The past few days saw fewer dividend hikes than the previous week, but although the number was down, some of those raises were quite chunky. 

Exhibit "A" is the nation's largest medical insurer, UnitedHealth Group (NYSE:UNH). The big company lifted its quarterly payout by more than one-third from $0.28 per share to $0.375.

At first blush, this looks like lousy timing: UnitedHealth's Q1 was nothing spectacular, with revenue inching up by 5% on a year-over-year basis to $32 billion and bottom line slumping by 8% to $1.1 billion. As per its recent habit, the company blamed its woes largely on Obamacare.

This finger-pointing has been met with some skepticism in the market, and perhaps as a result the company's shares have notably lagged behind rival insurance titans Cigna and Aetna. But those two competitors can't touch UnitedHealth's 1.9% yield on its new payout: Aetna's currently stands at 1.1% while Cigna's $0.04 annual distribution is microscopic compared to its over $90 per share price.

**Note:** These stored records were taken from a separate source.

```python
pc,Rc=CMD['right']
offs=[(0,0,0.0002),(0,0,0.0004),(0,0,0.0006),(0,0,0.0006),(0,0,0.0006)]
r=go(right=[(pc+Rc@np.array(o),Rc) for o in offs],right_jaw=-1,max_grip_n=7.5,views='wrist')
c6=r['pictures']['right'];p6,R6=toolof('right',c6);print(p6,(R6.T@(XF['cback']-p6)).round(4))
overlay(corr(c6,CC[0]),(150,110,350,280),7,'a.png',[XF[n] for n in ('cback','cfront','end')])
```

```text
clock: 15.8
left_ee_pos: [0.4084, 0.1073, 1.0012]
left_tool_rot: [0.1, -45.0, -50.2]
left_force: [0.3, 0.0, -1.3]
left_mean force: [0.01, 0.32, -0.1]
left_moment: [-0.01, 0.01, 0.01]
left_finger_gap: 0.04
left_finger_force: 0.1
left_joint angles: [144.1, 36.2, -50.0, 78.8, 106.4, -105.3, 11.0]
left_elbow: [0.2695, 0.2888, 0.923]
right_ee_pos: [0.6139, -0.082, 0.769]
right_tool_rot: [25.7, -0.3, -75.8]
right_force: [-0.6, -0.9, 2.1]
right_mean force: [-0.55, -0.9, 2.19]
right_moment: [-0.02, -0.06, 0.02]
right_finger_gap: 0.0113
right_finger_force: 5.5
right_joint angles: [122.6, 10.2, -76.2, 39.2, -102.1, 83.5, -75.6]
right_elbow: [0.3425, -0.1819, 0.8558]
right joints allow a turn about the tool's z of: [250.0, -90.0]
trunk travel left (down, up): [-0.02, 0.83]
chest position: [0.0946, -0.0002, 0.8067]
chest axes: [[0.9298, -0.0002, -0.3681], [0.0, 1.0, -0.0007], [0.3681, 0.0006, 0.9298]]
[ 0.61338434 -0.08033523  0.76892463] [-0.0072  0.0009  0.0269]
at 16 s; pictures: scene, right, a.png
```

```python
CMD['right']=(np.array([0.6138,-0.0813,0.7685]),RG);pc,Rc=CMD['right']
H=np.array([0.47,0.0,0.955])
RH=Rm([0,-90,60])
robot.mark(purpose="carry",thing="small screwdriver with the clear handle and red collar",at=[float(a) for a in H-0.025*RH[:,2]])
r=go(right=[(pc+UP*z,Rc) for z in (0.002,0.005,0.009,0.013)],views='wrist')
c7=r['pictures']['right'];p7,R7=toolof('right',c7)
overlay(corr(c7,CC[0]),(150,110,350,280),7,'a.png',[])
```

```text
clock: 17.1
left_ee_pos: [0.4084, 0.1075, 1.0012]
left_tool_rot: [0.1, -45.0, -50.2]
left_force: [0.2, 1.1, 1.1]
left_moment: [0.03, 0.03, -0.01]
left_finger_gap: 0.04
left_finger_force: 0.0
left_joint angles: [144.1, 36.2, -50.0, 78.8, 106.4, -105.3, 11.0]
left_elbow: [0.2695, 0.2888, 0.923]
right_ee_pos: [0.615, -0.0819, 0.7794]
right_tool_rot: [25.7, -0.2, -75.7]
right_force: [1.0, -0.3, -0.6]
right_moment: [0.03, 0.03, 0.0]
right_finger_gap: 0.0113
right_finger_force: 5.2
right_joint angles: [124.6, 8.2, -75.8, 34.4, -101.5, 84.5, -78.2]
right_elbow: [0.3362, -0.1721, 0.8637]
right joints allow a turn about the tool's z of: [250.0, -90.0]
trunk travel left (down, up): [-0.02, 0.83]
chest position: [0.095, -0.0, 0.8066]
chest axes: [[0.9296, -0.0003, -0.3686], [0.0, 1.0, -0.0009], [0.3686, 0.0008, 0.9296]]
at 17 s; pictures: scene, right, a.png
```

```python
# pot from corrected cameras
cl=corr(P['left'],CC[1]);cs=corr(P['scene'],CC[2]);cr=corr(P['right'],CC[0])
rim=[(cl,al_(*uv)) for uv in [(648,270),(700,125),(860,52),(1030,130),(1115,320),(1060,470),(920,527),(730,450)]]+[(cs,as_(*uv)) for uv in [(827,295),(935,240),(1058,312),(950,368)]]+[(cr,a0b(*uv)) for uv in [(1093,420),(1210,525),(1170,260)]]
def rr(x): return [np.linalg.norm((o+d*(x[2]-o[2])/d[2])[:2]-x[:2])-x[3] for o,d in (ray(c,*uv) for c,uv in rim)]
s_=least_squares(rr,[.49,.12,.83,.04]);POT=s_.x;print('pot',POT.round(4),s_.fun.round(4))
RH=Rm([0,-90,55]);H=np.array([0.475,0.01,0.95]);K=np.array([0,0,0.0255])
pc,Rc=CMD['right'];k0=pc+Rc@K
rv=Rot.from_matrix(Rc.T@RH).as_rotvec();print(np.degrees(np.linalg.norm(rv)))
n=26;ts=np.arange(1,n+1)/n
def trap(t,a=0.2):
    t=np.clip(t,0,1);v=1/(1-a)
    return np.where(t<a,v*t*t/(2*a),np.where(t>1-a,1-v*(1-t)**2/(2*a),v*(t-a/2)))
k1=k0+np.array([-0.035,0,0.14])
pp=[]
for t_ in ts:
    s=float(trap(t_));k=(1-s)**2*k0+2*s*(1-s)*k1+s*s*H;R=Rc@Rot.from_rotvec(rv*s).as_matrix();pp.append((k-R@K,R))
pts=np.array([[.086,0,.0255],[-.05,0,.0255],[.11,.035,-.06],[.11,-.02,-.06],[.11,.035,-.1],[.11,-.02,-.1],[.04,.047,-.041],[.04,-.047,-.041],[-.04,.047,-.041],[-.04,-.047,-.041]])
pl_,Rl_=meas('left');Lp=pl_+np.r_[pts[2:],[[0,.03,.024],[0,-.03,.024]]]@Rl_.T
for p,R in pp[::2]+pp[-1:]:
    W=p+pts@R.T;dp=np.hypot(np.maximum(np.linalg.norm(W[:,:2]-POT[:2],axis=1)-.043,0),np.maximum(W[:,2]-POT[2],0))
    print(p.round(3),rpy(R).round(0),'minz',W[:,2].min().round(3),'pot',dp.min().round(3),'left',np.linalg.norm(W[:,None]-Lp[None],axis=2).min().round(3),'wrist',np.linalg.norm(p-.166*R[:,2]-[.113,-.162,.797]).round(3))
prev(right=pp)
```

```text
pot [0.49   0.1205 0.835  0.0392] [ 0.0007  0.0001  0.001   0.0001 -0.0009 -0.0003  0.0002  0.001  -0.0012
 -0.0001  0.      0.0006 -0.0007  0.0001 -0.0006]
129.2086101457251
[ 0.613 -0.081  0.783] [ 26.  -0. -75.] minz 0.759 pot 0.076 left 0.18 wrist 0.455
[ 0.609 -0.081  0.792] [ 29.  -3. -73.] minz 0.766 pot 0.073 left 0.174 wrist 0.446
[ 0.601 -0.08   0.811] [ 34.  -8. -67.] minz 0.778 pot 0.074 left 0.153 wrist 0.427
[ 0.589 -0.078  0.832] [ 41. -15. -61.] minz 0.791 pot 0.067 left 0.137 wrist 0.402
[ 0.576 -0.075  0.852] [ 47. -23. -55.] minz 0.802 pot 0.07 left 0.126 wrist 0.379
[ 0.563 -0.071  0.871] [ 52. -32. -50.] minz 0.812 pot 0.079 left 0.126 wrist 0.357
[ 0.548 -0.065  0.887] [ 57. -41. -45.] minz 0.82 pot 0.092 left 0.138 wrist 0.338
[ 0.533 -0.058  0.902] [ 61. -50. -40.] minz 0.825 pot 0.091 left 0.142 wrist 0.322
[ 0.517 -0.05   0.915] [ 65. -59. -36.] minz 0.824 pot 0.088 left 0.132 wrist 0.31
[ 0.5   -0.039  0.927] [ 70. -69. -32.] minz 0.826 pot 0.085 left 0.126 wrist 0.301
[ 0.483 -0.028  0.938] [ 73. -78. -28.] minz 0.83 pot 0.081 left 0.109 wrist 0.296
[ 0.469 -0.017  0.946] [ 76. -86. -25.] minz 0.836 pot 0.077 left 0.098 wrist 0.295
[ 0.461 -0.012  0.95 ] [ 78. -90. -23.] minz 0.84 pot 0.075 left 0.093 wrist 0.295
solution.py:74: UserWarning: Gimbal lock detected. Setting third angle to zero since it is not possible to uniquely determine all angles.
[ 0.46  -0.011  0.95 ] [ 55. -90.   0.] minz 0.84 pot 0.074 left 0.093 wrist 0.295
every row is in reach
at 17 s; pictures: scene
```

Dividend hikes are habitual for UnitedHealth; the company has enacted them consistently since initiating quarterly dividends in 2010. This has its cost, of course: Over that time, its payout ratio has climbed steadily to the current level of 34%.

But I don't think shareholders should be worried. Over the past four quarters the company's cash position has held steady in the $7.2 billion to $8.2 billion range. The new dividend will cost it roughly $90 million extra every quarter, or $360 million annually. Despite the uninspiring Q1, this is a rich company that seems able to afford and sustain its fat dividend boost.

UnitedHealth's new distribution will be handed out on June 25 to shareholders of record as of June 16.

The story's a little different for specialist real-estate investment trust CatchMark Timber Trust (NYSE:CTT), which last week increased its quarterly payout by 14% to $0.125 per share. As the REIT's name implies, its area of expertise is timberlands, and it has been aggressively adding to its holdings of late. So far this year, the hungry company has made four separate deals for a total of $86 million that have landed it a total of 44,500 new acres of forest in Georgia and Texas.

Those buys were made possible by the REIT's expansion of a pair of credit facilities by a total of $75 million, which the company says "provides ready capital for CatchMark to pursue additional acquisitions ... and cash available for distribution." 

That's good, because CatchMark has posted net losses every quarter since going public last December, and it spilled plenty of red ink before then. It's also been cash-flow negative more often than not. Additionally, the company is heavily dependent on a single customer: packaging company MeadWestvaco (NYSE:WRK), from which it derived 35% of its net timber sales revenue in Q1. 

That said, the recent quarter's shortfall was much lower than that of its predecessors, and revenue during the period grew by 20% on a year-over-year basis. And its customer base is widening; that 35% sales figure from MeadWestvaco is down considerably from the 54% of fiscal 2012. 

Despite the progress, it might be best for investors to give CatchMark a miss just now despite its fattened dividend. The company is still new to the market and has yet to flip to consistent profitability or positive cash flow. So for the moment, the future prospects for its dividend look shaky.

For those who want to take the plunge anyway, CatchMark's payout is to be dispensed on Sept. 15 to shareholders of record as of Aug. 29.